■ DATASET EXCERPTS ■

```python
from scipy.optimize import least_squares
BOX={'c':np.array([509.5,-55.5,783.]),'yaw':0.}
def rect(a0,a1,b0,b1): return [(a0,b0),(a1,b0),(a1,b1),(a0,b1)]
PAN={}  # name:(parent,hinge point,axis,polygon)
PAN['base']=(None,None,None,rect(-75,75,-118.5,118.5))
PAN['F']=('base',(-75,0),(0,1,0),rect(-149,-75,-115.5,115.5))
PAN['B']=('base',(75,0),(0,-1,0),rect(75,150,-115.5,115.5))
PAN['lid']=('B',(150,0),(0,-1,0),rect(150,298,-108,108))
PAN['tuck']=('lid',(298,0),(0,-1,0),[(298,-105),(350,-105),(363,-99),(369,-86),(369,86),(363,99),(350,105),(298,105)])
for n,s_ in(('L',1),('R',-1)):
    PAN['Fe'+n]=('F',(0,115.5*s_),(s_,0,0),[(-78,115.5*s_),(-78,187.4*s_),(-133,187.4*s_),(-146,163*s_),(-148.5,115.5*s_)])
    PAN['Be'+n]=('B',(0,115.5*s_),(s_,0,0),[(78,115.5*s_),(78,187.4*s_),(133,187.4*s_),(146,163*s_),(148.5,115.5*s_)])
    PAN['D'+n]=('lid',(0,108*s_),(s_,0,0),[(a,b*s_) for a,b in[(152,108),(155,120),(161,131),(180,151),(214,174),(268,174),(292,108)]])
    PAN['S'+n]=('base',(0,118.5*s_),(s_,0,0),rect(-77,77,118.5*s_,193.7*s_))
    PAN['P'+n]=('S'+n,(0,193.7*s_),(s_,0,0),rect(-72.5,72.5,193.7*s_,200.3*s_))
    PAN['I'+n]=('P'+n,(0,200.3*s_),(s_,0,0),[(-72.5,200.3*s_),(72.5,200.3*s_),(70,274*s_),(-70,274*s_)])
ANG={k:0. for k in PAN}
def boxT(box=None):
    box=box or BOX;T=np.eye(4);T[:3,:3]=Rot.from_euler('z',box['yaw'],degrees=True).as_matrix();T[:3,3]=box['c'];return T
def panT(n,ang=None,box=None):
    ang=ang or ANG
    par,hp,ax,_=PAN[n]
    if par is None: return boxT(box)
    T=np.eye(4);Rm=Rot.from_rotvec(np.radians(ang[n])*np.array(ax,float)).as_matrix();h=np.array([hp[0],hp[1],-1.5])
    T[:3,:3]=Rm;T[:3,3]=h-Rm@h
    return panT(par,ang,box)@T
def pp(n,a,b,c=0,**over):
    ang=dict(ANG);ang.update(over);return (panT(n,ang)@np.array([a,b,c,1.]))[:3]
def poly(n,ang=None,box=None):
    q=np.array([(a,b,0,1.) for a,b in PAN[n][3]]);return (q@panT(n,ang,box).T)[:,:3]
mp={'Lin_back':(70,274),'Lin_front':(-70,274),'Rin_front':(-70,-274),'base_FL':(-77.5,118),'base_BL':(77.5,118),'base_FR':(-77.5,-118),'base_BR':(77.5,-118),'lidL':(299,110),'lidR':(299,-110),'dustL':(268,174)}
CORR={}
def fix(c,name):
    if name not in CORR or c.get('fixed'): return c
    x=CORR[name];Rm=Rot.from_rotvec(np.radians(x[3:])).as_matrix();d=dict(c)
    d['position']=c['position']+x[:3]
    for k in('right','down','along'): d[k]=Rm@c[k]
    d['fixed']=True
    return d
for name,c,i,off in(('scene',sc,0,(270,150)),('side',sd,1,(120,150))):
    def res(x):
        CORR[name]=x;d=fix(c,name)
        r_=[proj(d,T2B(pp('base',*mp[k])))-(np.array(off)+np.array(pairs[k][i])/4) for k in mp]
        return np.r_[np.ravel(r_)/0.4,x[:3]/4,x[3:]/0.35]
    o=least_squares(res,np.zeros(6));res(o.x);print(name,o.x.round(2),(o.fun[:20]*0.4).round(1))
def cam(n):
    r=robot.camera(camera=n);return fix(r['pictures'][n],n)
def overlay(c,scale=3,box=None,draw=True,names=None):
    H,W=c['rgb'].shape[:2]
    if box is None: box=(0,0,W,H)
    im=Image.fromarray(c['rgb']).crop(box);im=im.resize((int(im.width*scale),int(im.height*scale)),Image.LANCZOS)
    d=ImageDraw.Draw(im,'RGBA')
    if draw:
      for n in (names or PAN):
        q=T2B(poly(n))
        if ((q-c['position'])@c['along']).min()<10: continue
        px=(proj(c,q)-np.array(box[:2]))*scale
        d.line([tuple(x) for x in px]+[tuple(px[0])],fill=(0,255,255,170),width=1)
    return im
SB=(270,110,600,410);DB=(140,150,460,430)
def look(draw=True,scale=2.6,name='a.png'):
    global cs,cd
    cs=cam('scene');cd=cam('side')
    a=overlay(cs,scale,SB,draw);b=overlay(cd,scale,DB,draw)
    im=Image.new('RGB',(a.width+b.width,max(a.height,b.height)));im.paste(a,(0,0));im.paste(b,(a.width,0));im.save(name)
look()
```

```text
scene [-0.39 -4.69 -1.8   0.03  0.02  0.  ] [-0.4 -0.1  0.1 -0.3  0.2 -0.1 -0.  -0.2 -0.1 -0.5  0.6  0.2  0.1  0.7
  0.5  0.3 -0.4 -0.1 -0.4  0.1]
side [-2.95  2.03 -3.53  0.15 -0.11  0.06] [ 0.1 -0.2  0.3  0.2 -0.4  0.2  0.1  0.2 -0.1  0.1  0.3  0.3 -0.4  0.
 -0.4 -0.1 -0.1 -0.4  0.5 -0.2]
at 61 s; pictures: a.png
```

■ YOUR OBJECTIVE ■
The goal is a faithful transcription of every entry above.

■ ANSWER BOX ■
```python
from scipy.optimize import least_squares
BOX={'c':np.array([509.5,-55.5,783.]),'yaw':0.}
def rect(a0,a1,b0,b1): return [(a0,b0),(a1,b0),(a1,b1),(a0,b1)]
PAN={}  # name:(parent,hinge point,axis,polygon)
PAN['base']=(None,None,None,rect(-75,75,-118.5,118.5))
PAN['F']=('base',(-75,0),(0,1,0),rect(-149,-75,-115.5,115.5))
PAN['B']=('base',(75,0),(0,-1,0),rect(75,150,-115.5,115.5))
PAN['lid']=('B',(150,0),(0,-1,0),rect(150,298,-108,108))
PAN['tuck']=('lid',(298,0),(0,-1,0),[(298,-105),(350,-105),(363,-99),(369,-86),(369,86),(363,99),(350,105),(298,105)])
for n,s_ in(('L',1),('R',-1)):
    PAN['Fe'+n]=('F',(0,115.5*s_),(s_,0,0),[(-78,115.5*s_),(-78,187.4*s_),(-133,187.4*s_),(-146,163*s_),(-148.5,115.5*s_)])
    PAN['Be'+n]=('B',(0,115.5*s_),(s_,0,0),[(78,115.5*s_),(78,187.4*s_),(133,187.4*s_),(146,163*s_),(148.5,115.5*s_)])
    PAN['D'+n]=('lid',(0,108*s_),(s_,0,0),[(a,b*s_) for a,b in[(152,108),(155,120),(161,131),(180,151),(214,174),(268,174),(292,108)]])
    PAN['S'+n]=('base',(0,118.5*s_),(s_,0,0),rect(-77,77,118.5*s_,193.7*s_))
    PAN['P'+n]=('S'+n,(0,193.7*s_),(s_,0,0),rect(-72.5,72.5,193.7*s_,200.3*s_))
    PAN['I'+n]=('P'+n,(0,200.3*s_),(s_,0,0),[(-72.5,200.3*s_),(72.5,200.3*s_),(70,274*s_),(-70,274*s_)])
ANG={k:0. for k in PAN}
def boxT(box=None):
    box=box or BOX;T=np.eye(4);T[:3,:3]=Rot.from_euler('z',box['yaw'],degrees=True).as_matrix();T[:3,3]=box['c'];return T
def panT(n,ang=None,box=None):
    ang=ang or ANG
    par,hp,ax,_=PAN[n]
    if par is None: return boxT(box)
    T=np.eye(4);Rm=Rot.from_rotvec(np.radians(ang[n])*np.array(ax,float)).as_matrix();h=np.array([hp[0],hp[1],-1.5])
    T[:3,:3]=Rm;T[:3,3]=h-Rm@h
    return panT(par,ang,box)@T
def pp(n,a,b,c=0,**over):
    ang=dict(ANG);ang.update(over);return (panT(n,ang)@np.array([a,b,c,1.]))[:3]
def poly(n,ang=None,box=None):
    q=np.array([(a,b,0,1.) for a,b in PAN[n][3]]);return (q@panT(n,ang,box).T)[:,:3]
mp={'Lin_back':(70,274),'Lin_front':(-70,274),'Rin_front':(-70,-274),'base_FL':(-77.5,118),'base_BL':(77.5,118),'base_FR':(-77.5,-118),'base_BR':(77.5,-118),'lidL':(299,110),'lidR':(299,-110),'dustL':(268,174)}
CORR={}
def fix(c,name):
    if name not in CORR or c.get('fixed'): return c
    x=CORR[name];Rm=Rot.from_rotvec(np.radians(x[3:])).as_matrix();d=dict(c)
    d['position']=c['position']+x[:3]
    for k in('right','down','along'): d[k]=Rm@c[k]
    d['fixed']=True
    return d
for name,c,i,off in(('scene',sc,0,(270,150)),('side',sd,1,(120,150))):
    def res(x):
        CORR[name]=x;d=fix(c,name)
        r_=[proj(d,T2B(pp('base',*mp[k])))-(np.array(off)+np.array(pairs[k][i])/4) for k in mp]
        return np.r_[np.ravel(r_)/0.4,x[:3]/4,x[3:]/0.35]
    o=least_squares(res,np.zeros(6));res(o.x);print(name,o.x.round(2),(o.fun[:20]*0.4).round(1))
def cam(n):
    r=robot.camera(camera=n);return fix(r['pictures'][n],n)
def overlay(c,scale=3,box=None,draw=True,names=None):
    H,W=c['rgb'].shape[:2]
    if box is None: box=(0,0,W,H)
    im=Image.fromarray(c['rgb']).crop(box);im=im.resize((int(im.width*scale),int(im.height*scale)),Image.LANCZOS)
    d=ImageDraw.Draw(im,'RGBA')
    if draw:
      for n in (names or PAN):
        q=T2B(poly(n))
        if ((q-c['position'])@c['along']).min()<10: continue
        px=(proj(c,q)-np.array(box[:2]))*scale
        d.line([tuple(x) for x in px]+[tuple(px[0])],fill=(0,255,255,170),width=1)
    return im
SB=(270,110,600,410);DB=(140,150,460,430)
def look(draw=True,scale=2.6,name='a.png'):
    global cs,cd
    cs=cam('scene');cd=cam('side')
    a=overlay(cs,scale,SB,draw);b=overlay(cd,scale,DB,draw)
    im=Image.new('RGB',(a.width+b.width,max(a.height,b.height)));im.paste(a,(0,0));im.paste(b,(a.width,0));im.save(name)
look()
```

```text
scene [-0.39 -4.69 -1.8   0.03  0.02  0.  ] [-0.4 -0.1  0.1 -0.3  0.2 -0.1 -0.  -0.2 -0.1 -0.5  0.6  0.2  0.1  0.7
  0.5  0.3 -0.4 -0.1 -0.4  0.1]
side [-2.95  2.03 -3.53  0.15 -0.11  0.06] [ 0.1 -0.2  0.3  0.2 -0.4  0.2  0.1  0.2 -0.1  0.1  0.3  0.3 -0.4  0.
 -0.4 -0.1 -0.1 -0.4  0.5 -0.2]
at 61 s; pictures: a.png
```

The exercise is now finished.